State v. Newton

39 Wash. 491 | Wash. | 1905

Root, J.

Appellant was prosecuted upon an information charging him with practicing dentistry, in that he did “treat a disease and lesion of the human teeth and did correct malpositions of the human teeth and jaws of one Mrs. Eliza Agutter.” Erom a judgment of conviction, he appeals to this court.

The information was filed May 2, 1904. The evidence shows that in March, 1903, appellant was working in the dental office of one Dr. Brown. Mrs. Agutter, at that time and prior thereto, had dental work done therein, and procured a set of false teeth. As they did not fit properly, she returned to the same office some time after getting the teeth, and had another impression taken and a new set of teeth made. This work, she says, was done by appellant. She fixes the time very positively as being July, 1904. She had no natural teeth at that time. She says appellant did *493nothing at this time except to take a plaster impression of her jaws and fit the new teeth.

Appellant and six or seven witnesses testified to the effect that appellant was not connected with Dr. Brown’s office during the month of July, 1904, but that he had removed to Everett in June of that year, and was engaged in a dental office in the latter city during July. Appellant testifies positively that he last saw Mrs. Agutter in March; that he did not take the impression testified to by her, nor make the second set of teeth concerning which she testified. After the testimony of appellant and his witnesses was in, Mrs. Agutter, upon rebuttal, testified that the work in question was done “after May.” Appellant contends that the work he did for Mrs. Agutter was completed more than one year prior to the filing of the information, and that the prosecution is consequently barred by the statute of limitations.

This was a question of fact and, ordinarily, the verdict of the jury thereupon would be conclusive in a case of conflicting, material and competent evidence. But we cannot escape the conclusion that the facts here constitute a case coming within the exception to the rule. Mrs. Agutter, in the ease in chief, fixed the time positively as being in July. She remembered it distinctly, as she says, because it was about the end of the “berrying” season.- Upon rebuttal, her attention being called to the matter, she answered a leading question by saying that the time was “after May.” This has the appearance of a modification of her evidence to avoid the effect of the testimony of the many witnesses who swore that appellant was not in Dr.
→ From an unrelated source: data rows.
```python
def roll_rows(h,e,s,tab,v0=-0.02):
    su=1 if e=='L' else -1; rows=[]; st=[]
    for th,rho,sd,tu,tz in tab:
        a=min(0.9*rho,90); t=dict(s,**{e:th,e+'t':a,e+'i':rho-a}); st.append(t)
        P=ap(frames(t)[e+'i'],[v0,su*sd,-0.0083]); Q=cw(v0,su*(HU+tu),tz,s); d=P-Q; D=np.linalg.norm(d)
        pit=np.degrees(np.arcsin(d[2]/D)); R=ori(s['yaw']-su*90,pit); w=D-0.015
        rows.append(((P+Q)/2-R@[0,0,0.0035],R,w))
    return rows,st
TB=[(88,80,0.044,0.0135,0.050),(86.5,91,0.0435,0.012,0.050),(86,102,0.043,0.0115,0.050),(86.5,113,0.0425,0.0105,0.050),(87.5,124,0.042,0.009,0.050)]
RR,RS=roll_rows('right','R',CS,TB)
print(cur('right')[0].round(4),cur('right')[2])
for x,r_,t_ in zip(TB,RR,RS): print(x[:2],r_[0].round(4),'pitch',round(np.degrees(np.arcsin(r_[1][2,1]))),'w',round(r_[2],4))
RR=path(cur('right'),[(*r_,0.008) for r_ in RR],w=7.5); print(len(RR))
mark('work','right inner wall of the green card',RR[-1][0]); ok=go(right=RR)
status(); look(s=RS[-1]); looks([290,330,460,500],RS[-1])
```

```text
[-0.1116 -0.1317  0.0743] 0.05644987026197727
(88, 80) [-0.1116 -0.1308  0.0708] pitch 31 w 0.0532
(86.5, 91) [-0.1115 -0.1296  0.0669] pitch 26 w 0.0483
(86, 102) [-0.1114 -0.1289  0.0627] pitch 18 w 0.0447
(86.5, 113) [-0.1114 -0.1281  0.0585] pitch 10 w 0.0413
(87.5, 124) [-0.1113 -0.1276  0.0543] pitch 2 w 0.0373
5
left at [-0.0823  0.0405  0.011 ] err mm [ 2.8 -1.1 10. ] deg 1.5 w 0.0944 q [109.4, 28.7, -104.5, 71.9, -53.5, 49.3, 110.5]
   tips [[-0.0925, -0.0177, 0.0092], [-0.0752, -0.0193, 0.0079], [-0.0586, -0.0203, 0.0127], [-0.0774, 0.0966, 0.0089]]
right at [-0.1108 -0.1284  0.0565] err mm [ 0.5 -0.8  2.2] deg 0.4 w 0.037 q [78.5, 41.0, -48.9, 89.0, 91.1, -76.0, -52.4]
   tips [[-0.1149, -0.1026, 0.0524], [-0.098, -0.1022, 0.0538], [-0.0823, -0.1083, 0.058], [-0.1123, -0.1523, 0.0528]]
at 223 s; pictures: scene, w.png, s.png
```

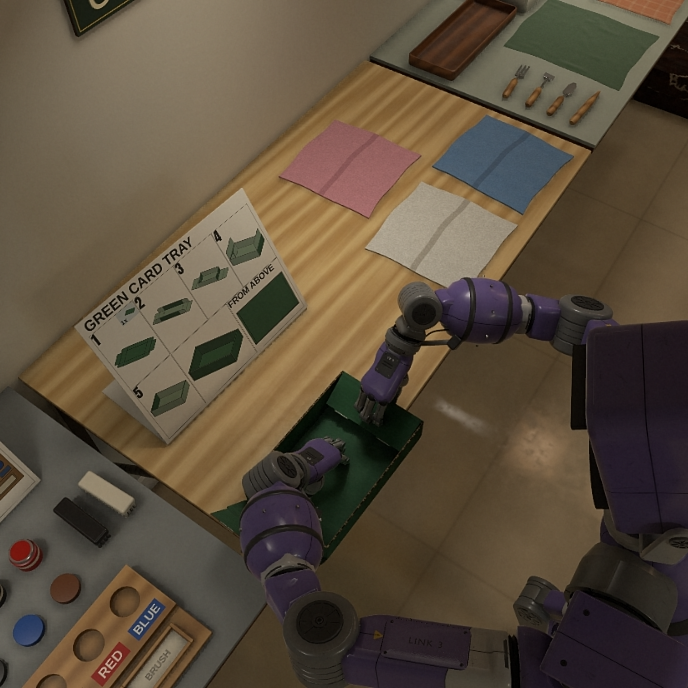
Brown’s office in July, but was in business during all of that month in Everett. The evidence of these numerous witnesses was consistent, straightforward and remained unshaken. In view of this fact, and in view of the fact that Mrs. Agutter’s evidence is uncorroborated and unsatisfactory on this point, and that, having -visited the office at various times prior to getting the first set of false teeth, she could readily have become *494confused or mistaken as to the date or operator, we think there is strong reason to believe that she was mistaken, either as to the person or as to the time-. In either event, we are satisfied that the verdict is against the overwhelming weight of the evidence, and should have been set aside by the trial court.
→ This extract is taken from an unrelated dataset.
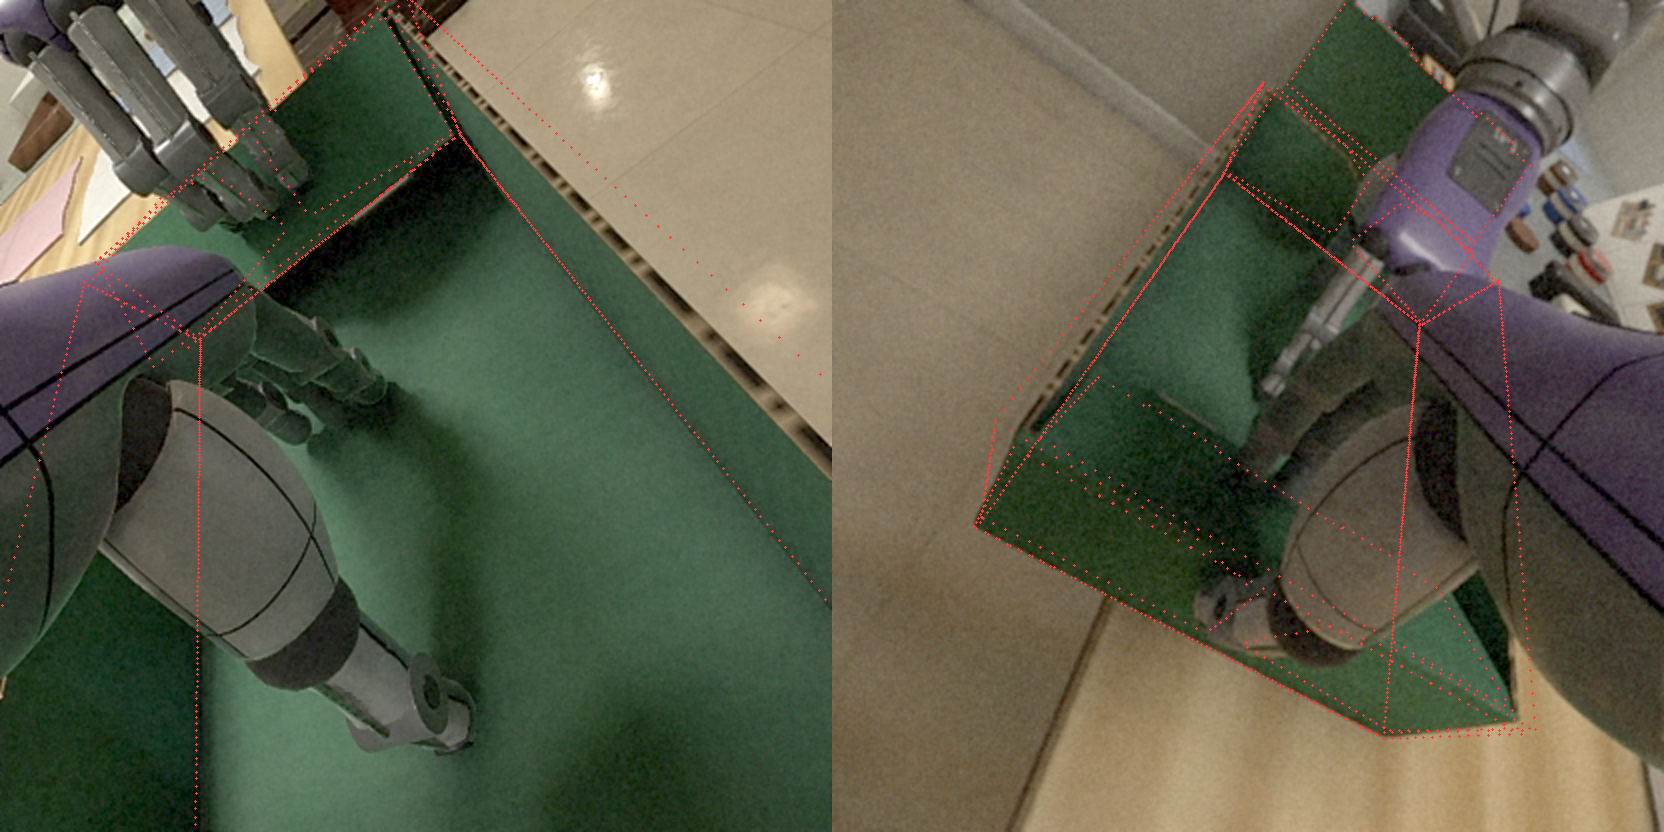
While courts must hesitate before disturbing verdicts based upon conflicting evidence, yet it must be remembered that the observance of this rule, like that of all others, was intended to subserve the ends of justice, and where, in a given ease, it is perfectly evident that it will not 'so do, its binding force should not avail. The presumption of innocence follows one charged with crime until, by the evidence, he is shown guilty beyond a reasonable doubt. The burden was upon the state to show the commission of the offense charged herein, within one year prior to the filing of the information. The evidence was such upon this question that we can find nothing to’ justify the verdict. In such a case it is self-evident that some improper influence or motive must have actuated the jury, or that it in some manner made a prejudicial error. Where this is true, the injured party has not had a fair trial, which is the privilege and right of every suitor.

It is contended by appellant that the acts testified to did not constitute the practice of dentistry, as alleged in the information. Did the taking of the impression, the making of false teeth, and the fitting thereof in the mouth, constitute a correction of a “malposition,” or of “malpositions,” of the jaws? This is the question. As to whether or not making the teeth or taking the impression would, each separately or together, constitute this, we do not decide. But taken together with the actual fitting and adjustment to the jaws, we hold that it constitutes a “correction of malposition of the jaws,” within the meaning of the statute.

Some errors are assigned upon the introduction" of evi*495denee. The matters complained of will probably not occur upon a new trial.

On account of the unsatisfactory character of the evidence as to the time of the occurrences testified to by the state’s witness, the judgment of the honorable superior court is reversed, and the case remanded for a new trial.

Mount, O. J., Hadley, Budkin, and Crow, JJ., concur.

Fullerton, J. (dissenting)—I dissent. It is a usurpation of power for this court to judge of the weight and sufficiency of the evidence on an appeal from a judgment of conviction in a criminal case.